Как только машина рыжего уехала из двора, мы с Гараниным выскочили из квартиры и побежали к моей «канарейке».
— Я не понял! — он остановился перед моим желтым матизом, — мы на этой табуретке поедем?
— Можешь остаться, — невозмутимо сказала я, открывая дверь и усаживаясь за руль.
Гаранин нехотя сунулся вперед на пассажирское сиденье.
— Назад ныряй и спрячься. Вылезешь, как из города выедем, — скомандовала я, заводя машину.
До цели нашего путешествия доехали часам к десяти утра. Я припарковалась у гостиницы, которую указал Гаранин.

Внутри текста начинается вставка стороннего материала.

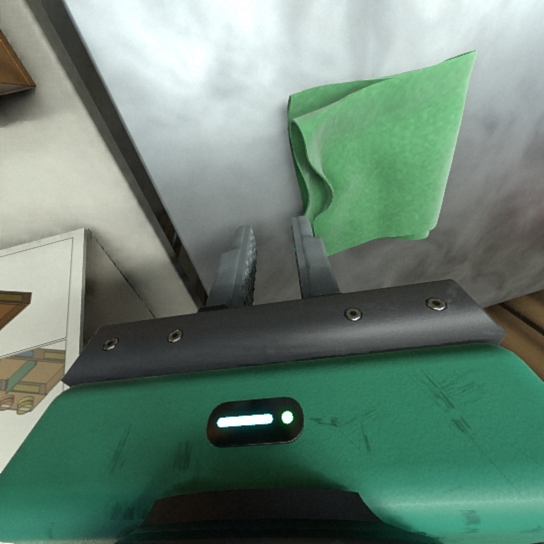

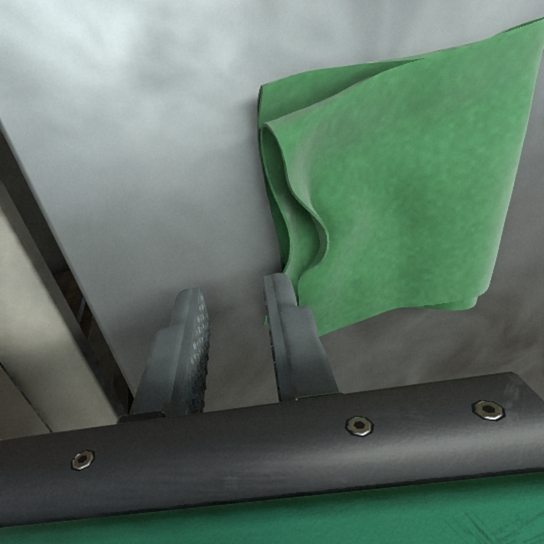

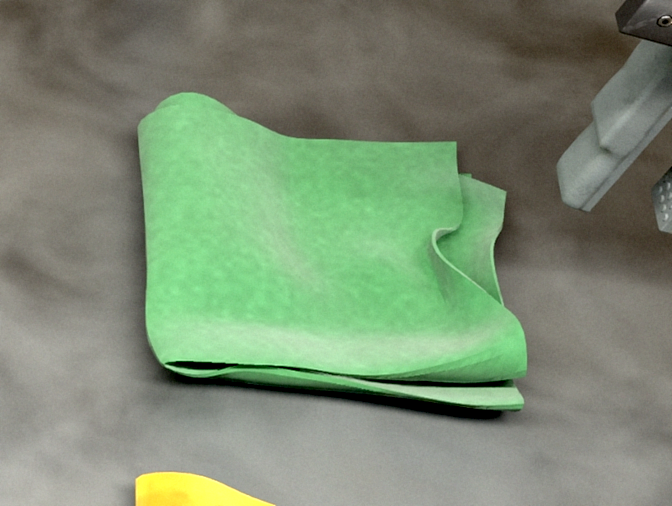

— Вот здесь, — он почти скакал от нетерпения на пассажирском сидении, — идем, спросим у администратора, видела ли она меня и с кем.
— Вот прямо так и будем спрашивать, — ехидненько сказала я, — сиди здесь.

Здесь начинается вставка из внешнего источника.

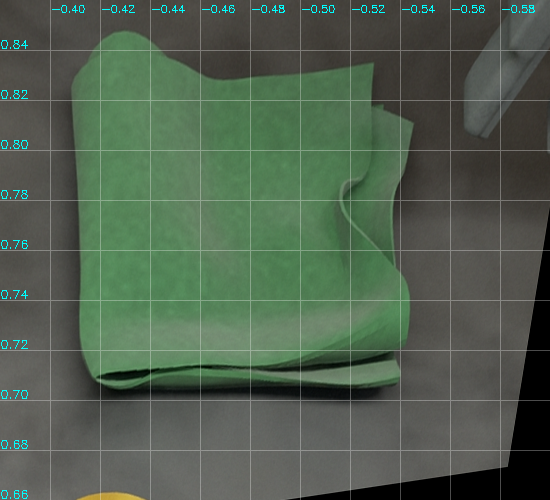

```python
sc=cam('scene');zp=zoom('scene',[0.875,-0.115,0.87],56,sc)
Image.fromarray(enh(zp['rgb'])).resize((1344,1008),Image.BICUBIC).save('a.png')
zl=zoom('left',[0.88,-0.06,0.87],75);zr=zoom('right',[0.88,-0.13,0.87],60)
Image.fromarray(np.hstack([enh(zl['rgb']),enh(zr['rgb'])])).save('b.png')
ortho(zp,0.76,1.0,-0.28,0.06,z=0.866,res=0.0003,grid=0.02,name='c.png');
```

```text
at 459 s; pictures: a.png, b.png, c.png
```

Я вышла из машины, оставив его возмущаться. Зашла в гостиницу и направилась к стойке регистрации. На меня лениво подняла глаза администратор.
Знаете, лица у людей разные, но у всех есть эмоции, которые меняются: радость, грусть, недовольство, злоба, доброта — мы как будто маски меняем. А есть люди, у которых с детства выражение лица неизменно. Была у меня такая знакомая. Недовольное выражение лица никогда не менялось с самого детства. Даже подобие улыбки его не меняло.
Администратор гостиницы была из той же категории людей. С той лишь разницей, что выражение лица у нее было вечно грустное. Этакая снулая рыба печальная. Худенькая, какая-то зажатая в плечах. Черные волосы подстрижены под каре. Уголки карих глаз опущены книзу, так же, как и уголки рта. Взгляд тяжелый и безразличный, как будто живет она на белом свете лет сто, все ей известно и все ей надоело.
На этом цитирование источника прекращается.